– А в чём магия этих жемчужин? – спросила я.
15. О’кей, дэдди!
– Понятия не имею, – Артур задумчиво покрутил одну жемчужинку между пальцами. – Вроде бы они применяются в фармацевтике, но я не знаю, как именно.
– Офигеть ты не любопытный! – поразилась я. – Ты даже не спросил, что именно мы крадём?!
– А ректора бессмысленно о чём-либо спрашивать. Он только обрадуется тому, что ты не знаешь чего-то, что знает он, и будет гаденько ликовать из-за этого, внешне изображая отвратительное лицемерное сожаление, что тайна-де слишком тайная. А я не люблю давать падальщикам поводы для лишней радости.

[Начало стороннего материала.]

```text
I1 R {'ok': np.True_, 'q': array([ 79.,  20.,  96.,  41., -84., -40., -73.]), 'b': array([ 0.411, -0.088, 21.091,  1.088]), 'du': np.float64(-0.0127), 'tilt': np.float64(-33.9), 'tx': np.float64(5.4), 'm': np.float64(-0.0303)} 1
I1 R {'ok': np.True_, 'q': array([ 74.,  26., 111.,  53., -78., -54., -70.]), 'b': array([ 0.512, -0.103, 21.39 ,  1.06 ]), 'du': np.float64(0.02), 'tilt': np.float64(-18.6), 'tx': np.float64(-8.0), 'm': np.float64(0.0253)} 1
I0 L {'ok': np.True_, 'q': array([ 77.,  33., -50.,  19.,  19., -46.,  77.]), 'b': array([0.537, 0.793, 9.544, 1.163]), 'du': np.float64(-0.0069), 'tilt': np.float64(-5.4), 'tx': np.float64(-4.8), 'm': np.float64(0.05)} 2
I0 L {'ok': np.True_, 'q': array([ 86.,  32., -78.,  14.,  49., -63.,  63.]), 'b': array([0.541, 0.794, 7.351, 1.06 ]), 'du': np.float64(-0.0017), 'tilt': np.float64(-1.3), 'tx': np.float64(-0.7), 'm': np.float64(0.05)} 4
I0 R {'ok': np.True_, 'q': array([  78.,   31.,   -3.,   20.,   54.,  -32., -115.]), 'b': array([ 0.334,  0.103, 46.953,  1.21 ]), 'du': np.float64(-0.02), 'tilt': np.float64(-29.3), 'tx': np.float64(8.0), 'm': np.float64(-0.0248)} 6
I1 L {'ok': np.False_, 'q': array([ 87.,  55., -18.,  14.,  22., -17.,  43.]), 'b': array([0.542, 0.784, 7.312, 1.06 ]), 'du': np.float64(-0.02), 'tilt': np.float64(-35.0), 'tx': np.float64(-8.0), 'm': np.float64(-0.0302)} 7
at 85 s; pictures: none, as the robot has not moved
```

Падальщикам, значит. Насколько же критически настроенный студент. А ещё говорят – лучший… Хотя одно другому не мешает. Может, даже способствует.
Критическое мышление – наше всё. Главное, не путать его с критиканством.
Артур достал одну жемчужинку из коробки и невозмутимо положил в карман брюк, пока ещё лежащих рядом в стопке с другой сухой одеждой.
– Вор-р-р-руешш-ш-шь? – заинтересовалась я.
– Нет. Беру образец для исследования.
– Тогда дай и мне штучку! Мой фамильярий процент, пожалуйста.
Артур хмыкнул и протянул мне жемчужину, предупредив:
– Только не вздумай её применять, не зная эффекта.
Я покатала кривенький шарик на ладони.
– А как я вообще могла бы её применить?.. Ну, в теории? Съесть? В колечко вставить? Может быть, растолочь и дорожкой снюхать?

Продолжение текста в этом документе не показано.